For a deeper insight into chemical bonding, quantum chemical calculations were carried out;^{[ 18} , ¹⁹ , ²⁰ , ^{21 ]} for details, see ESI. For [ChCN]⁻ (Ch = O, S, Se, Te), the p_z and s atomic valence orbitals form four occupied σ–type molecular orbitals (MOs, for images see Figure S21), and the p_x and p_y orbitals two pairs of π–type orbitals. For the simplest possible discussion of the bond situations, σ‐ and π–type MOs were separately subjected to a localization procedure,^{[ 22 ]} and the same separation was done in the calculation of Wiberg bond indices (WBI);^{[ 23 ]} as σ‐ and π–type orbitals transform according to different irreducible representations, the corresponding WBI add to the total WBI. In Figure 3, the localized MOs (LMOs) are shown for Ch = O, Te, and the WBI in total as well as separated into σ‐ and π–contributions for the C─N and the C─Ch bonds. Regardless of Ch, the C─N bond shows a WBI close to 3 (Figure 3a), and the LMOs clearly reflect the situation of a triple bond, which can be separated into two bonding π LMOs, at the top, and a bonding σ LMO, 2nd from top. Additionally, a lone pair at the N atom is found (Figure 3a, bottom). For the C─Ch bond, on the other hand (Figure 3b), the WBI is 1.8 for Ch = O and decreases to ∼1.4 for Ch = Te, mainly due to the WBI of the π–system, which decreases from 0.7 to 0.3, as the overlap of C and the chalcogen atom decreases from O to Te. Note, that even for Te the π–contribution is nonzero, in accordance with our discussed C─Te bond length (2.051(4)Å), which is slightly shorter than a C─Te single bond (2.11 Å).^{[ 13 ]} Further note that the total WBI values for the C─S and C─O bonds are similar despite decreasing π overlap. This obviously results from stronger σ‐bonding between C and O (compared to S, Se, Te), visible by a slight shift of the C─Ch σ‐bonding LMO towards C (2nd row of LMOs in Figure 3b). This shift is likely because S, Se, and Te are less electronegative than O.

Figure 3.

Images of localized molecular valence orbitals (LMOs) of [ChCN]⁻ for the C─N bond a) and the Ch–C bond b). For both bonds, images are shown for Ch = O and Ch = Te, contours are drawn at +/‐ 0.07 a.u. The diagrams left of the LMO images show WBI, also separated into σ and π contributions, for Ch = O, S, Se, Te.

NMR Studies

Quaternary carbon atoms usually show weak signals in ¹³C‐NMR spectroscopy, and in our first experiments, we were unable to reliably locate the resonance in [TeCN]⁻. ¹⁴N‐ and ¹⁵N‐NMR experiments also proved to be difficult due to intense line broadening of the former and low receptivity of the latter, both additionally hampered by the relatively low solubility of [K@crypt‐222][TeCN]. To allow for a comprehensive NMR spectroscopic investigation, we synthesized [K@crypt‐222][Te¹³C¹⁵N] from K[¹³C¹⁵N], tellurium, and crypt‐222. The reaction was performed in acetone‐d ₆ at 55°C for 3 h, and the resulting yellowish suspension was filtered into an NMR tube (see Supporting Information for details).

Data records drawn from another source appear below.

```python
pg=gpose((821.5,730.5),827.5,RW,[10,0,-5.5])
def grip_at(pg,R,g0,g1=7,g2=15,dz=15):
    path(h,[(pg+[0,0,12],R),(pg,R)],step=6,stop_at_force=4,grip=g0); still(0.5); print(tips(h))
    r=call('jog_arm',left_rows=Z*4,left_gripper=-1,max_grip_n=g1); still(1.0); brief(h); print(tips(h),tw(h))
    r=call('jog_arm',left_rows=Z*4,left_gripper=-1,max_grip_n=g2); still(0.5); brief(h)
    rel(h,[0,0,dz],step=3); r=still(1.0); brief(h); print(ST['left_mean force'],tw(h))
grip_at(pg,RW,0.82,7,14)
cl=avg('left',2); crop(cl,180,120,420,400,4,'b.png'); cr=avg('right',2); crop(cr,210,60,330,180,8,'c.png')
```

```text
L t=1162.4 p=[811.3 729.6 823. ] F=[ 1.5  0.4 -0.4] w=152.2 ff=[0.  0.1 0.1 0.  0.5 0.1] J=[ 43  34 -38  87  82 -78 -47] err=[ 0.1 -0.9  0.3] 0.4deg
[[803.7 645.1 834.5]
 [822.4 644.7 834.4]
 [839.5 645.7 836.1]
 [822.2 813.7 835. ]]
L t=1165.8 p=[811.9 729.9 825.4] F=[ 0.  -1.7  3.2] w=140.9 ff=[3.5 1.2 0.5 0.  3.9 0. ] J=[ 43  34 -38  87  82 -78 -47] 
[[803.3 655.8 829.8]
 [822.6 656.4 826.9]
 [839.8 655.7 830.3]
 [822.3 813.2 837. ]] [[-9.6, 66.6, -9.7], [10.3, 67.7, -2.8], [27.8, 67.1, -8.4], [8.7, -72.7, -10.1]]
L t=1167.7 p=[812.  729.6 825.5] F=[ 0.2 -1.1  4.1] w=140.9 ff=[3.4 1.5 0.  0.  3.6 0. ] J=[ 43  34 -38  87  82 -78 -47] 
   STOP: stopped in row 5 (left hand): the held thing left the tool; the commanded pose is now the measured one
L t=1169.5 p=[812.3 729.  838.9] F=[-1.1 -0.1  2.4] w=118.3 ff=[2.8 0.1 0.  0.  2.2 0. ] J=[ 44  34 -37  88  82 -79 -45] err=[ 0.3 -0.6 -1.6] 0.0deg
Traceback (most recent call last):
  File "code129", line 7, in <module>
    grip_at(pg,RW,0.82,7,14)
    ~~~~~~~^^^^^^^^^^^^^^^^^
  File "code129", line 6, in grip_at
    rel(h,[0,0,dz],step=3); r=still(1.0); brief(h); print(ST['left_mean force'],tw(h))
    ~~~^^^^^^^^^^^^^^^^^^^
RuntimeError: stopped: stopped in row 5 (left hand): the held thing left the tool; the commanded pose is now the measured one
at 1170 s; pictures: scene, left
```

¹H‐, ¹³C‐, ¹⁵N‐, and ¹²⁵Te‐NMR data were collected, and we were able to extract all relevant coupling constants (see Supporting Information Figures S1–S8 for the full spectra). Additionally, chemical shifts and coupling constants were simulated and allowed for the unambiguous determination of the reported values (Figures S9–S11). The ¹³C‐NMR spectrum (Figure 4a) shows a doublet at 77.8 ppm (¹ J _13C‐15N = 8 Hz), with ¹²⁵Te (¹ J _13C‐125Te = 748 Hz, 7% natural abundance) and ¹²³Te (¹ J _13C‐123Te = 621 Hz, 1% natural abundance) satellites. In comparison to its lighter chalcogen homologues, we observe significant high field shift (Table 1). The trend from Ch = O to Ch = Te is not monotonic; the ¹³C shift is highest for [SCN]⁻. The reason for this lies in the electronic structure and the individual contributions to the chemical shift. Details are given below. ¹⁴N and ¹⁵N chemical shifts are interchangeable as the primary isotope effect is negligible.^{[ 24 ]} In the ¹⁵N NMR spectrum (see Figure 4b), the signal for [TeCN]⁻ is found at 285.7 ppm (referenced to NH₃) as a doublet (¹ J _13C‐15N = 8 Hz). The main signal is flanked by ¹²⁵Te satellites (² J _15N‐125Te = 55 Hz). In contrast to the ¹³C spectrum, the ¹²³Te satellites were too weak to be observed. In the series [ChCN]⁻ with Ch = O─Te, the ¹⁵N chemical shift decreases monotonically (see Table 1). A detailed discussion can be found in the chapter on the DFT calculation of the chemical shifts, see below.

Figure 4.

Chemical shifts of [Te¹³C¹⁵N]⁻ in the ¹³C a), ¹⁵N b), and ¹²⁵Te c) NMR spectra in ppm. ¹³C Shifts are referenced to (CH₃)₄Si, ¹⁵N are referenced to NH₃ and ¹²⁵Te to Me₂Te. ¹²³Te and ¹²⁵Te Satellites are shown enlarged. Couplings and their respective values within [Te¹³C¹⁵N]⁻ are: ¹ J _13C‐125Te = 748 Hz, ¹ J _13C‐123Te = 621 Hz, ² J _15N‐125Te = 55 Hz, and ¹ J _13C‐15N = 8 Hz.

Table 1.

¹³C‐ and ¹⁴N/¹⁵N‐NMR shifts of [K@crypt‐222][TeCN] and its lighter homologues.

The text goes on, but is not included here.